This work addresses the challenge in materials and product design where the objective is often to discover diverse solutions that satisfy a target performance interval—rather than a single optimum—while accounting for hard-to-quantify factors such as cost and manufacturability. The authors propose an interval-aware Bayesian optimization framework that, for the first time, directly incorporates performance intervals into the acquisition function by evaluating the posterior probability that a candidate design meets the desired specifications. Combining Gaussian process modeling, a probabilistic acquisition function under interval constraints, and a parallel multi-specification exploration strategy, the method enables efficient and diverse specification-driven design. Empirical results on real-world tasks—including polymer synthesis and oligomer optical bandgap design—demonstrate clear superiority over existing approaches, yielding richer sets of valid, specification-compliant designs.
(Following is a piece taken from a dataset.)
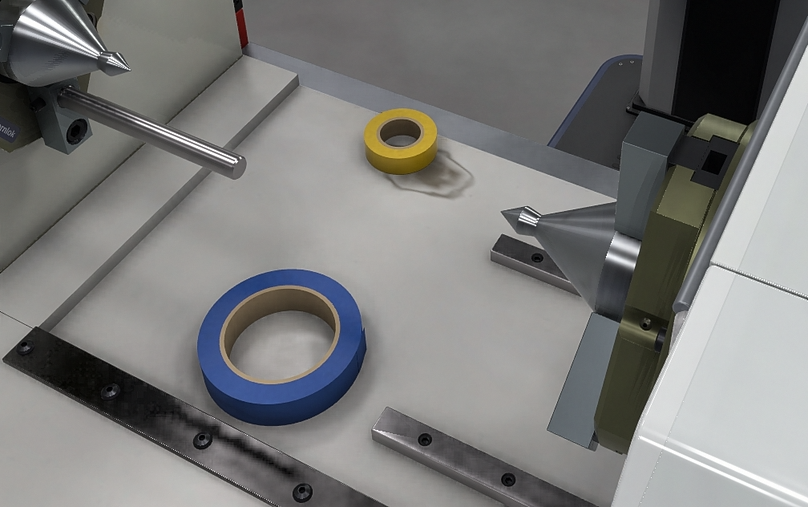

In many materials and product design problems, desirable candidates exhibit properties that fall within an acceptable range rather than achieve a single optimum. Recovering multiple, distinct solutions that satisfy such specifications is also practically valuable, as some candidates may be preferred for reasons of cost, processability, or robustness that are difficult to encode directly in an objective function. Here, we develop a range-aware Bayesian optimization (BO) framework in which the acquisition function directly scores the posterior probability that a candidate satisfies a target range. The framework naturally extends to parallel pursuit of multiple distinct specifications over a shared candidate space. Across benchmark tasks, range-aware acquisition consistently recovers larger and more diverse sets of valid designs than standard BO baselines and recent goal-seeking methods. Its utility is further demonstrated in two practically motivated design case studies involving optimizing reaction conditions for polymer synthesis and sequence-defined oligomer discovery for prescribed optical absorption bands, supported by quantum chemical calculations. These results suggest that range-aware BO can provide a practical and sample-efficient foundation for specification-driven design, particularly when design flexibility and solution diversity are important considerations.